Os professores do distrito de Bragança, Vila Real, Porto, Braga, Viana do Castelo e da Região Autónoma dos Açores estão hoje em greve.
Este é o último dia desta paralisação nacional que começou segunda-feira e foi percorrendo o país faseadamente por regiões.
No distrito de Bragança, a maior parte das escolas de primeiro ciclo e jardins de infância estão fechados, segundo avança Carlos Silvestre, delegado Regional do distrito do Sindicato dos Educadores e Professores Licenciados pelas Escolas Superiores de Educação e Universidades (SEPLEU), uma das 10 organizações sindicais envolvidas nesta paralisação:
“Dentro das expectativa que nós tínhamos, a adesão está a ser muito boa.
No distrito de Bragança, a maior parte das escolas do 1º ciclo e jardins de infância estão fechados.
No segundo e terceiro ciclos, e ensino secundário é muito difícil contabilizar, mas no final do dia esperamos ter mais detalhes sobre a adesão dos professores.”
Entre os motivos que estão na origem desta greve, estão a recuperação integral do tempo de serviço, ou seja, nove anos, quatro meses e dois dias, estatuto de carreira de docente, resolução de questões de aposentação, sobrecarga horária e ainda a precariedade.
O dirigente sindical do distrito de Bragança acusa o Governo de estar a enganar os portugueses com mentiras e falsas promessas:
“A principal razão da greve, neste momento, já são as mentiras que o Governo está a colocar em marcha em toda a opinião pública, tentando virar os portugueses contra os professores.
A nossa maior reivindicação é pelo recuperar do tempo de serviço que nos foi roubado, assim com o pedido para que não acabem com o estatuto de carreira de docente.
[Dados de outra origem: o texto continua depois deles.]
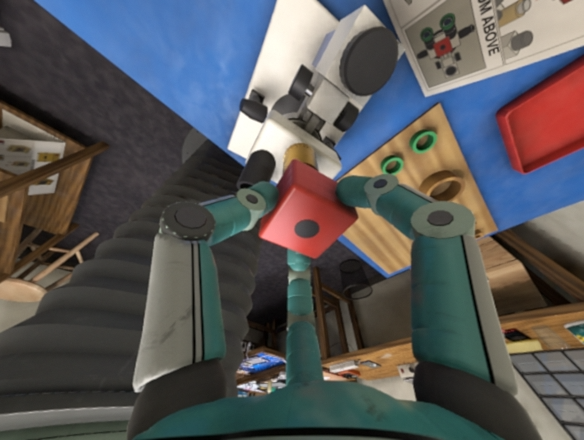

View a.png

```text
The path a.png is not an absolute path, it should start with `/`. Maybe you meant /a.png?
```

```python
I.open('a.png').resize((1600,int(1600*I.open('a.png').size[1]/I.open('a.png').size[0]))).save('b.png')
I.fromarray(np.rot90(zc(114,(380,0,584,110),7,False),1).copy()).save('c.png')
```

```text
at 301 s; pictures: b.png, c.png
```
Temos ainda de fazer passar para a opinião pública todo o mal-estar com a questão das aposentações, um corpo docente envelhecido e uma sobrecarga enorme de trabalho sobre os professores que fazem de tudo para conseguir dar as aulas. Com isto, estamos a prejudicar o futuro de um país.
O Governo deveria estar preocupado que os professores trabalhassem para a educação do país para que as crianças pudessem ser cada vez mais livres, autónomas e independentes, e, na verdade, aquilo que temos feito, é despejar matéria e trabalhar para coisas que perdemos.”
No Agrupamento de Escolas de Macedo de Cavaleiros a adesão à greve está a ter um impacto significativo, principalmente nos 3º e 4º anos que hoje não tiveram nenhuma turma com professor, adianta Paulo Dias, diretor deste agrupamento:
“Está a ter um impacto muito significativo.
Ao nível do primeiro ciclo, não houveram aulas para os 3º e 4º anos e temos três turmas de 2º ano e outra de pré-escolar sem professor. Nos restantes ciclos também temos muito professores a faltar, ainda estamos a fazer as contagens porque nesses casos os profissionais fazem greve de hora a hora.”
Júlia Borges é encarregada de educação de uma aluna do 5º ano que hoje não teve aulas por conta da greve. Uma situação que causa alguns transtornos, diz:
“Não tem qualquer aula. Eu tenho que trabalhar e, por isso, vou ligar ao meu marido para ver se pode vir buscar a menina. Esta situação afeta bastante o quotidiano.”
Esta greve começou segunda-feira e termina hoje no Porto, estando ainda marcada para amanhã, Dia Internacional do Professor, uma manifestação em Lisboa.